Von Jesús Colina
ROM, 1. Juni 2010 (ZENIT.org).- Am vergangenen Samstag Vormittag fand im Petersdom eine ganz außergewöhnliche Veranstaltung statt: Eine eucharistische Anbetung zur Sühne für die Sünden der Priester.
Darin wurde die Tragödie, die in den letzten Monaten mit Schmerzen die ganze Kirche erfüllte, vor Gott gebracht: Das Schicksal vieler Kinder, deren Vergangenheit von pädophilen Priestern „zertreten" worden war, und die die Worte Jesu „Lasst die Kinder zu mir kommen; hindert sie nicht daran!" verraten haben.
Die Initiative ging von Studenten der päpstlichen Universitäten in Rom (ZENIT berichtete) als eine Geste der Solidarität mit Papst Benedikt XVI. aus.
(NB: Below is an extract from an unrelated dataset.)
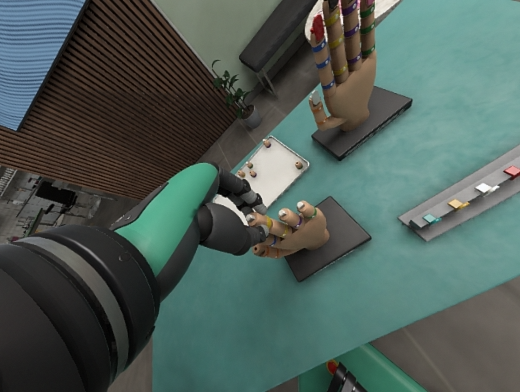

Das Gebet für die Sünden der Priester wurde von Kardinal Angelo Comastri, Erzpriester des Petersdoms und der Generalvikar des Papstes für den Vatikanstaat gefördert.
Der eucharistischen Anbetung auf dem Altar der Basilika folgte eine Betrachtung des bekannten „Staatsanwaltes" im Vatikan für Fälle sexuellen Missbrauchs von Geistlichen, Monsignore Charles Scicluna, der offiziell Verantwortlich für den Gerichtshof der Kongregation für die Glaubenslehre ist.
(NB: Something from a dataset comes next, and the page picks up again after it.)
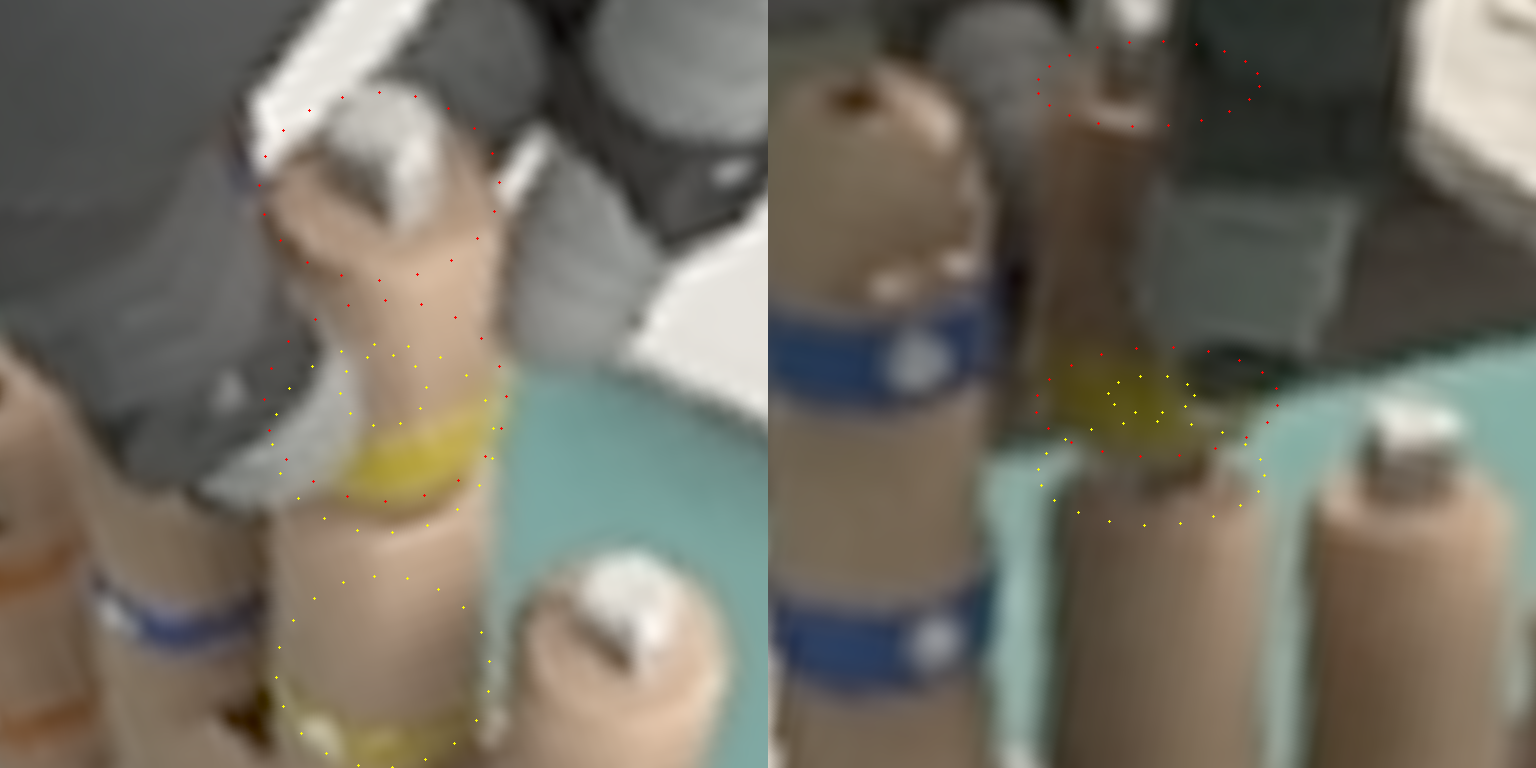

Monsignore Scicluna fand klare Worte: „Wie viele Sünden werden in der Kirche durch Arroganz, unersättliche Gier, Missbrauch und Ungerechtigkeit derer begangen, die ihren Dienst dazu ausnutzen, Karriere zu machen, etwas darzustellen, aufgrund einer sinnlosen und erbärmlichen Ruhmsucht."
Der maltesische Priester, der schon seit Jahren Fälle von Pädophilie und Kindesmissbrauch durch Priester untersucht und überprüft, stellte fest, dass Christus seine härtesten Worte gegen die Urheber dieser Verbrechen gebraucht.
„Wer einen von diesen Kleinen, die an mich glauben, zum Bösen verführt, für den wäre es besser, wenn er mit einem Mühlstein um den Hals ins Meer geworfen würde", zitierte er in Anlehnung an die Worte des Markus Evangeliums (Mk 9, 42).
Das Kind sei „kostbar in den Augen Gottes und in den Augen eines wahren Jüngers Jesu", betonte der Bischof während dieses Gottesdienstes am Ende des Priester-Jahres.
Msgr. Scicluna prangerte an: „Wie dürr wird jedoch die Erde und wie traurig die Welt, wenn dieses so wunderbare Bild und diese heilige Ikone zertreten, zerbrochen, beschmutz, missbraucht, zerstört wird!"
„Wenn dich deine Hand zum Bösen verführt, dann hau sie ab"
Die anwesenden Gläubigen, unter denen sich auch Seminaristen befanden, erinnerte Bischof Scicluna an die Worte Jesu: „Wenn dich deine Hand zum Bösen verführt, dann hau sie ab".
Er deutete diese „Hand", die man abtrennen muss, als „den lieben Freund, mit dem wir unser Leben verbringen und mit dem uns die Bande der Zuneigung, Harmonie und Solidarität verbindet. Es gibt eine Grenze in dieser Verbindung", so Sciluna.
„Die christliche Freundschaft ist dem Gesetz Gottes unterworfen. Wenn mein Freund, mein Begleiter oder der geliebte Mensch für mich ein Anlass zur Sünde wird oder zu einem Hindernis auf meiner Pilgerreise, habe ich keine andere Wahl, entsprechend dem Maßstab des Herrn, als diese Verbindung zu trennen. Wer würde die Qual einer solchen Entscheidung leugnen?
Handelt es sich nicht um eine grausame Amputation?", stellt der Staatsanwalt des Vatikans zur Frage. „Der Herr spricht jedoch eindeutig: Es ist besser für mich allein ins Reich Gottes zu kommen (ohne eine Hand, ohne ein Auge, ohne einen Fuß), als mit meinem Freund ‚in die Hölle zu kommen, in das nie erlöschende Feuer'."
Angesichts der schwierigen Situation der Kirche in dieser Zeit schloss der Bischof mit der Bitte aus der Messbuch: „Herr Jesus Christus, du hast den Apostel gesagt: „Frieden hinterlasse ich euch, meinen Frieden gebe ich euch". Schau nicht auf unsere Sünden, sondern auf den Glauben deiner Kirche, und schenke ihr nach deinem Wort Einheit und Frieden."